Audio By Carbonatix
A fellow of the Ghana Centre for Democratic Development (CDD-Ghana) Professor Kwaku Asare has called on the Commission on Human Rights and Administrative Justice (CHRAJ) to investigate the leakage of former Auditor-General, Daniel Yao Domelevo’s social security records by the Audit Service Board.
According to him, the act was a breach of Mr. Domelevo’s constitutional right to privacy and could go a long way to undermine the trust people have in state institutions.
Speaking on JoyNews’ Newsfile, Saturday, Prof Asare said “I believe CHRAJ should investigate how they got the SSNIT data and furthermore how someone’s social security records were leaked so shamelessly onto facebook.
“If we’re going to be a country, and if we’re going to trust our institutions, if I give my information to the social security people, I expect that it will be kept confidential.”
He stated that even the Presidency could not breach one's constitutional right to privacy and further “shamelessly” publish such confidential data on Facebook.
“There should be consequences. This cannot happen in just about any country. It’s a breach of the constitution because this is a privacy right.”
Professor Kwaku Asare’s comments follow the forced retirement of Daniel Yao Domelevo from his office as Auditor-General.
The Audit Service had claimed that after carrying out a private investigation on Mr.

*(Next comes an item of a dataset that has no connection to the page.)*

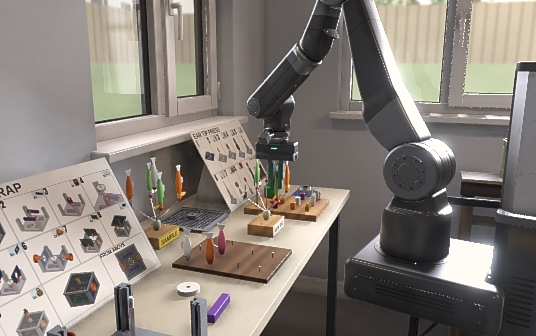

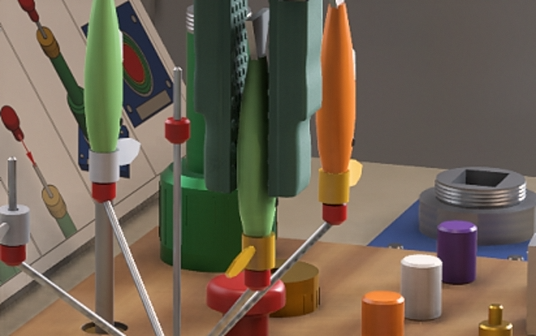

Domelevo, they had discovered that he was Togolese despite having Ghanaian forbears and that his retirement date was June 1, 2020 as they had discovered he was born in 1960 and not 1961 as he claimed.
However, speaking on Newsfile, Prof. Kwaku Asare said forcefully retiring Mr. Domelevo had nothing to do with the said anomalies the Audit Service Board had discovered, but rather, a coveted attempt to prevent the former Auditor General from unearthing some government dealings and documents.
Speaking of the President’s involvement in the forced retirement he said, “The benefit to him [Akufo-Addo] from dismissing the Auditor-General outweighs any cost to him. Costs include losing some votes and voters, losing some believers in the constitutional governance, losing even some people in his own party who are sticklers for good governance, perhaps being smacked down by the Supreme Court.
“… The benefit to him is that this Auditor-General is not the Auditor-General auditing the presidency and the other executive agencies, or this Auditor-General is so effective that we don’t want to expose some government dealings and government documents to him. So it is a cost benefit analysis.”
He added that the Audit Service Board was only a tool the President used in carrying out this covet mission which has resulted in Mr. Domelevo’s forced 167 days leave and subsequent retirement.
“You know the board has three nominees from the presidency including Prof. Agyeman Dua who incidentally is a former Auditor-General. So the board was the tool. He [the President] will go through the board, and you’ll see that the board will go and dig, and dig, and dig, and find something.
“It’s one thing or the other, first, it was ‘oh, you haven’t taken your leave and so go on 167 days leave’ and then as the 167 days approached, they’d try to find something. They went to do an audit on the Auditor-General.
“They hired a private accounting firm to do an audit of the Auditor General which by the way is also unconstitutional because that is the remit of parliament, that auditor found nothing, so then they had to do something.
“I believe they hired some independent investigators and they unlawfully accessed SSNIT data…then the investigators found something, they said the citizenship, he was Togolese, very dangerous, very dangerous, here you are, you wrote a memo saying the person’s mother is a Ghanaian and you’re saying the person is a Togolese how low can we get in the country? And then they went to the age.”